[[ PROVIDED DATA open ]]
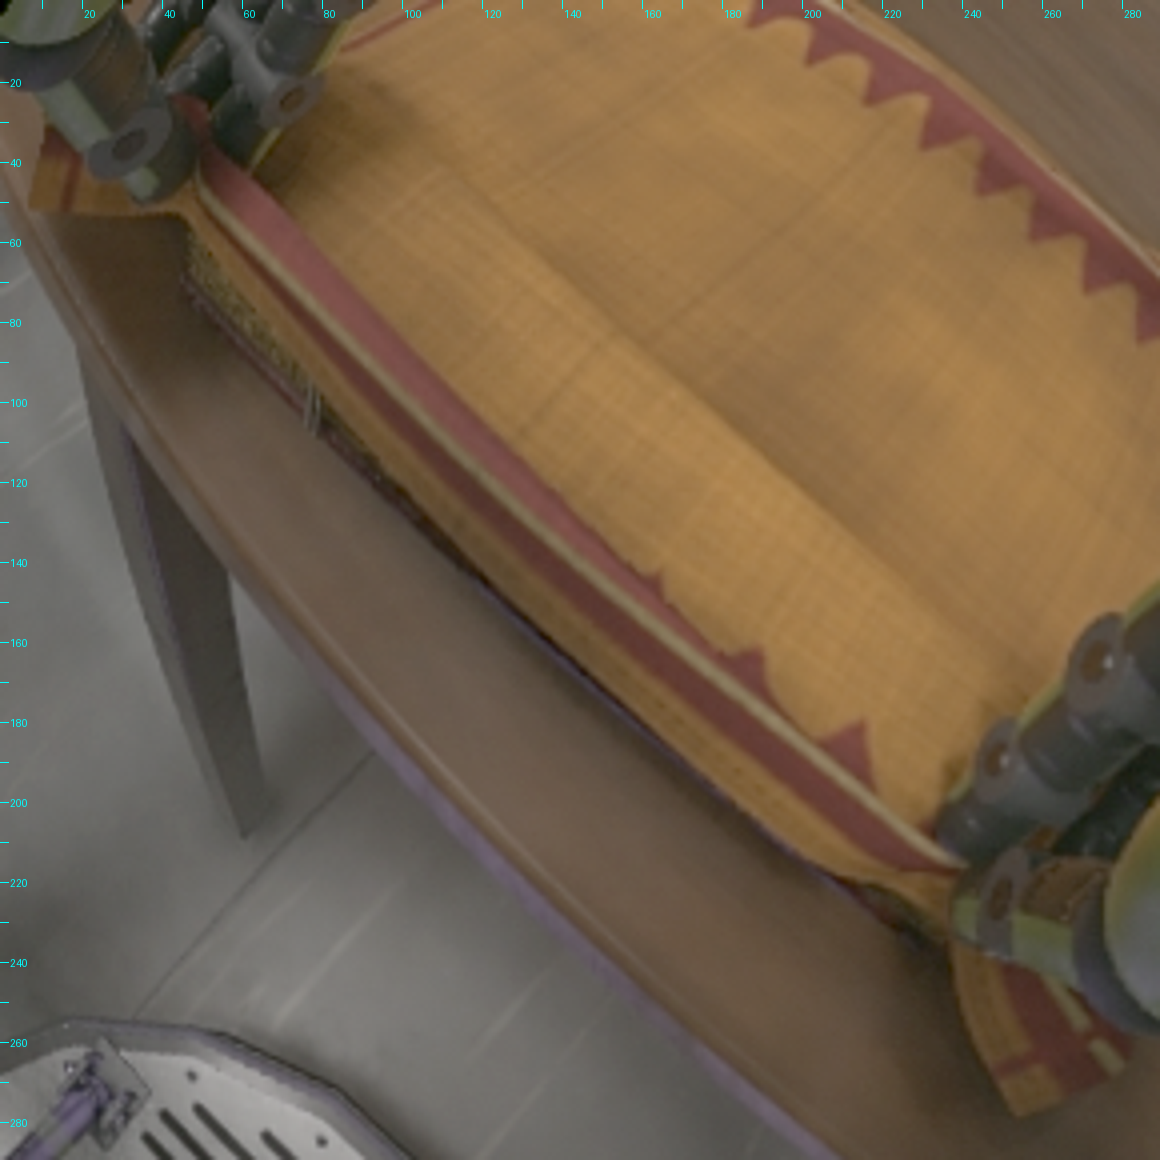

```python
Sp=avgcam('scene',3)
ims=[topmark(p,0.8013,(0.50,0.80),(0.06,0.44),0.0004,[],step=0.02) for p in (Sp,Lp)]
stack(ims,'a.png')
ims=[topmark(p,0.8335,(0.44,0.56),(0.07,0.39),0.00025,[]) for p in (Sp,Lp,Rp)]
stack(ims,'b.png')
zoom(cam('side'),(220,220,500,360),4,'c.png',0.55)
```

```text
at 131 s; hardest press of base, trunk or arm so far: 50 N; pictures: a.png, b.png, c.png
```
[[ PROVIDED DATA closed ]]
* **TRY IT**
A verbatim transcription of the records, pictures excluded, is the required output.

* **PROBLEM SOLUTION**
```python
Sp=avgcam('scene',3)
ims=[topmark(p,0.8013,(0.50,0.80),(0.06,0.44),0.0004,[],step=0.02) for p in (Sp,Lp)]
stack(ims,'a.png')
ims=[topmark(p,0.8335,(0.44,0.56),(0.07,0.39),0.00025,[]) for p in (Sp,Lp,Rp)]
stack(ims,'b.png')
zoom(cam('side'),(220,220,500,360),4,'c.png',0.55)
```

```text
at 131 s; hardest press of base, trunk or arm so far: 50 N; pictures: a.png, b.png, c.png
```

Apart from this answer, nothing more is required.